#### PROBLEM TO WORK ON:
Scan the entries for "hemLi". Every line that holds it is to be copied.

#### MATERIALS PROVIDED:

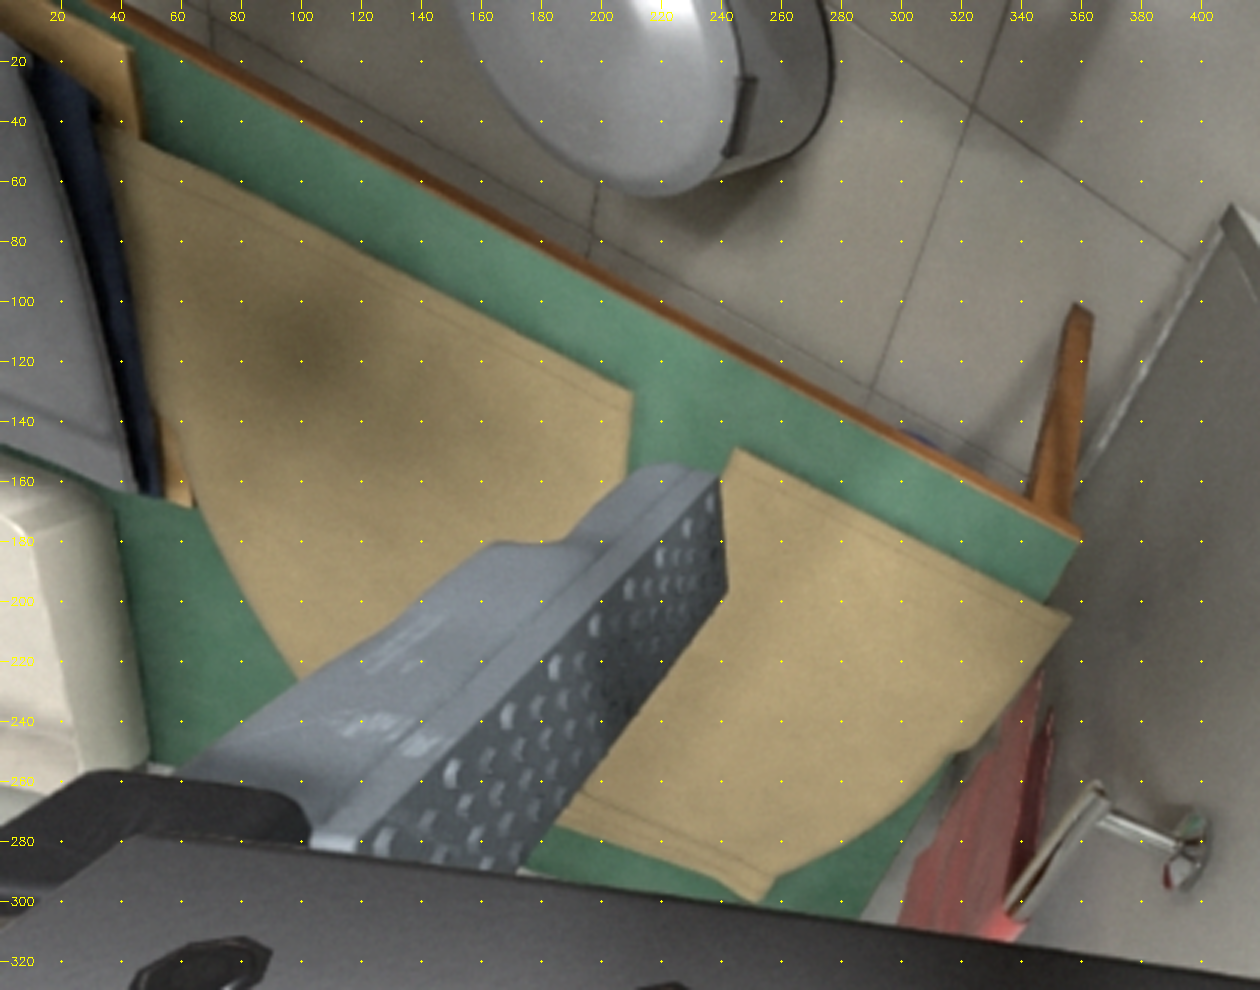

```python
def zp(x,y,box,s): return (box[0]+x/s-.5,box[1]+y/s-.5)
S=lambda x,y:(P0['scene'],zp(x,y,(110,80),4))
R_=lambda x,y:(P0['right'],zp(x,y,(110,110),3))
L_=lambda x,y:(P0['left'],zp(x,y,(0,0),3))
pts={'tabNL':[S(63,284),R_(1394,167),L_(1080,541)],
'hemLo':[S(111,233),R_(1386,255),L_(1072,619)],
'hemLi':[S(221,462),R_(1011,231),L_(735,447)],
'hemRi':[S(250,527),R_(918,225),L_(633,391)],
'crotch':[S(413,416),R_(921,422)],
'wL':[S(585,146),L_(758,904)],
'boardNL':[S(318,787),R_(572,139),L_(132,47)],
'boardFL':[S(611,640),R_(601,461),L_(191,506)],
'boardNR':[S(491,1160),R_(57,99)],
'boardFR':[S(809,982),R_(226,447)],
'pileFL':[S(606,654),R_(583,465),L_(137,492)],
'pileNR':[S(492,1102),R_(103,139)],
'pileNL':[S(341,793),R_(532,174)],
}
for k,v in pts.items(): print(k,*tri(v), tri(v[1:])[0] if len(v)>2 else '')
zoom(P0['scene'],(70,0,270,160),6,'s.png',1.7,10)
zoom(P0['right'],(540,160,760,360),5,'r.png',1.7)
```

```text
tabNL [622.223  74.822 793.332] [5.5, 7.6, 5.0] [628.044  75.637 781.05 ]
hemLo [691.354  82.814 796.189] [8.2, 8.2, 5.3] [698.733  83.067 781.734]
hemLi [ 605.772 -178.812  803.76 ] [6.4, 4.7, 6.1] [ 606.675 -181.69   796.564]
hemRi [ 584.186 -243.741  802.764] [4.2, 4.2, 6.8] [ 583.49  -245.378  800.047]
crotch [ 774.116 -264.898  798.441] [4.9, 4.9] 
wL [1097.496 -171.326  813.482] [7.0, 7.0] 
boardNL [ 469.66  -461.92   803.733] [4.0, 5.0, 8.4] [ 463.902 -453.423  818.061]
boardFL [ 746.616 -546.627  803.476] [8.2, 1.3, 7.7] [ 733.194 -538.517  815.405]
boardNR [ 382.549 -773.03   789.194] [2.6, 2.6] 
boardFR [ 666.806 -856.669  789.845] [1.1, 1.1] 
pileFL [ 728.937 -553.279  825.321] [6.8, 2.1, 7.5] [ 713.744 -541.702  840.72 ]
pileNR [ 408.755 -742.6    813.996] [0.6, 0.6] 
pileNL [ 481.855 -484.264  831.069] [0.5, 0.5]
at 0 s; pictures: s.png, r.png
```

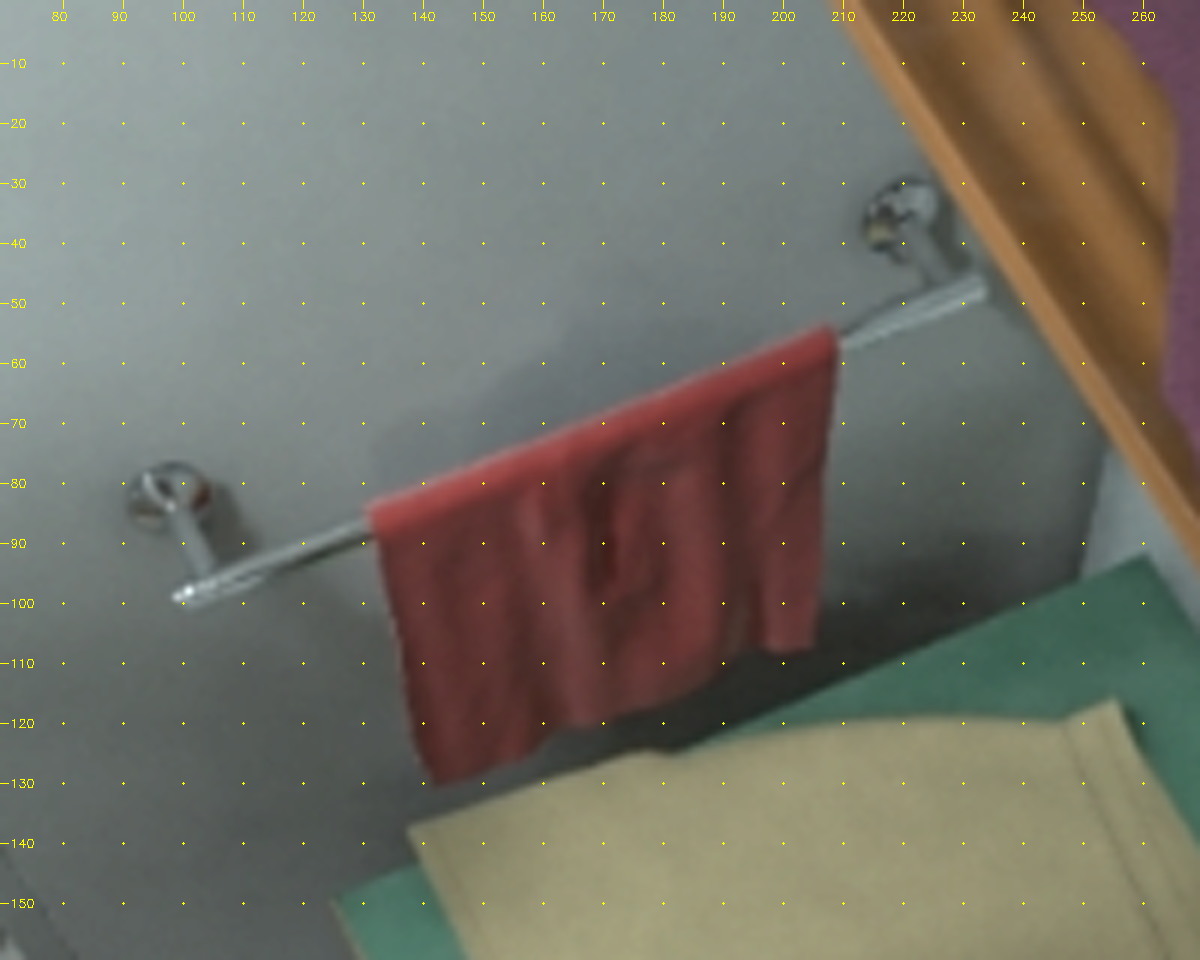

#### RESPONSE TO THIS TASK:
'hemLi':[S(221,462),R_(1011,231),L_(735,447)],
hemLi [ 605.772 -178.812  803.76 ] [6.4, 4.7, 6.1] [ 606.675 -181.69   796.564]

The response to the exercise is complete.